October 24, 2017 | Revolution Newspaper | revcom.us

 

CLEVELAND, OHIO ― On October 20, Cleveland Municipal Court Judge Charles L. Patton dismissed all charges against 12 activists who were arrested and charged with violations of aggravated disorderly conduct and obstruction ordinances after they participated in a flag burning action during the Republican National Convention in July 2016. Last fall, the protesters filed motions to dismiss the charges, arguing the arrests violated their First Amendment rights because the ordinances were unconstitutionally applied to them and their arrests imposed unconstitutional prior restraints on their freedom of speech and assembly.

Burning the flag has long been indisputably recognized as a free speech activity, protected by the First Amendment. At a January 2017 hearing on these motions, Chief of Police Calvin Williams acknowledged that flag burning was legal. Citing Supreme Court precedent, Judge Patton’s order reads, in part, “The government may not prohibit the verbal or nonverbal expression of an idea merely because society finds the idea offensive or disagreeable, even where our flag is involved… If there is a bedrock principle underlying the first amendment, it is that the government may not prohibit the expression of an idea without more that removes the idea from the First Amendment’s protection.”

“Judge Patton made the right decision in declaring these arrests unconstitutional and dismissing all charges, as the City of Cleveland targeted and arrested activists legitimately engaged in free speech,” said attorney Jacqueline Greene, partner at the law firm of Friedman and Gilbert and one of the lawyers representing the charged activists. “This should be read as a clear message to the City—and particularly to the police—that they must respect the First Amendment rights of protesters, whatever their message.”

“Our freedoms of speech and assembly are bedrock principles of this county. The City of Cleveland was obligated under the law to protect the rights of protesters; instead it charged them with crimes in retaliation for their speech, in an attempt to cover up the unconstitutional actions of the police. Such egregious attacks on our democratic principles cannot be tolerated,” said Sarah Gelsomino, also a partner at the law firm of Friedman and Gilbert and one of the lawyers representing the charged activists.
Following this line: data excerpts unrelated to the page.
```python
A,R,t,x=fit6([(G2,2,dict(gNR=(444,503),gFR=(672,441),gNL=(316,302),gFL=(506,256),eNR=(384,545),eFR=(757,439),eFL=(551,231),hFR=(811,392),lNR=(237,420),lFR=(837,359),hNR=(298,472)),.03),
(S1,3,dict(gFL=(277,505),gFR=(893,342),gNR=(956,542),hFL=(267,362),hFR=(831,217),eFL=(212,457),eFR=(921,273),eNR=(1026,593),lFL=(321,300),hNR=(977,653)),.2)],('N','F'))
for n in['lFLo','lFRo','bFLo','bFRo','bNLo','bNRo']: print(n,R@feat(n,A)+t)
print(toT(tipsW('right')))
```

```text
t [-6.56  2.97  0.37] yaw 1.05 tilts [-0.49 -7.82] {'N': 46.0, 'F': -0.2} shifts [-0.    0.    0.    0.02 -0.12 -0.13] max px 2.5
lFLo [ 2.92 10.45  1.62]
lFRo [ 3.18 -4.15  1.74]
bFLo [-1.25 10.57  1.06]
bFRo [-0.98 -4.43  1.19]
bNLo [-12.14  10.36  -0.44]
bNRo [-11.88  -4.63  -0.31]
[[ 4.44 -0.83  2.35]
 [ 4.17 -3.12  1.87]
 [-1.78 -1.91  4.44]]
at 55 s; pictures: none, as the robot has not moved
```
“We are thrilled that the Court saw these arrests for what they were: quashing dissent. We are proud of what we did at the RNC and that we stood up to the suppression of speech. Dismissal was the only just outcome after we suffered from the City of Cleveland’s aggressive arrests, days in detention, and almost a year and a half of ongoing prosecution—when we had committed no crime,” said Noche Diaz, one of the 12 protesters whose charges were dismissed.

The events leading to these arrests and subsequent criminal charges occurred during the Republican National Convention, held in Cleveland, Ohio from July 18 through 21, 2016. On the afternoon of July 20, 2016, dozens of protesters gathered near East 4th Street and Prospect Avenue with the purpose of burning an American flag as an expression of their political views in protest of the Republican Party and then-presidential nominee Trump.

The City of Cleveland intervened immediately as the flag was lit. Chief of Police Calvin Williams and several other officers pushed into the circle of protesters. The Cleveland Division of Police subsequently arrested sixteen people, held them in jail for approximately 30 hours, and filed criminal charges. This intervention, as Judge Patton ruled today, violated their constitutional rights, including the rights to freedom of speech and freedom of association and assembly.

Every single criminal charge against RNC protesters has now been dismissed. In January 2017, the City of Cleveland dismissed criminal charges against two other RNC Protesters, including Gregory “Joey” Johnson, defendant in the 1989 Supreme Court case that declared flag burning to be protected speech activity under the First Amendment. In September, Cuyahoga County Prosecutor Mike O’Malley dropped all felony charges filed against two protesters who also participated in the flag burning. The two protesters were charged with assaulting a police officer, obstruction, and resisting arrest.

“We stood at the gates of the RNC the same day Donald Trump was selected as the Republican candidate for president. We burned the American Flag and declared ‘America was Never Great!’ The State targeted us for our message and stopped us from exercising our rights in sounding the alarm on the unfolding nightmare of the Trump/Pence fascist regime,” Johnson said.

More than 40 local attorneys with the Ohio Chapter of the National Lawyers Guild, the Cleveland Branch of the NAACP, and other affiliated lawyers volunteered to defend protesters’ rights during the RNC on a pro bono basis.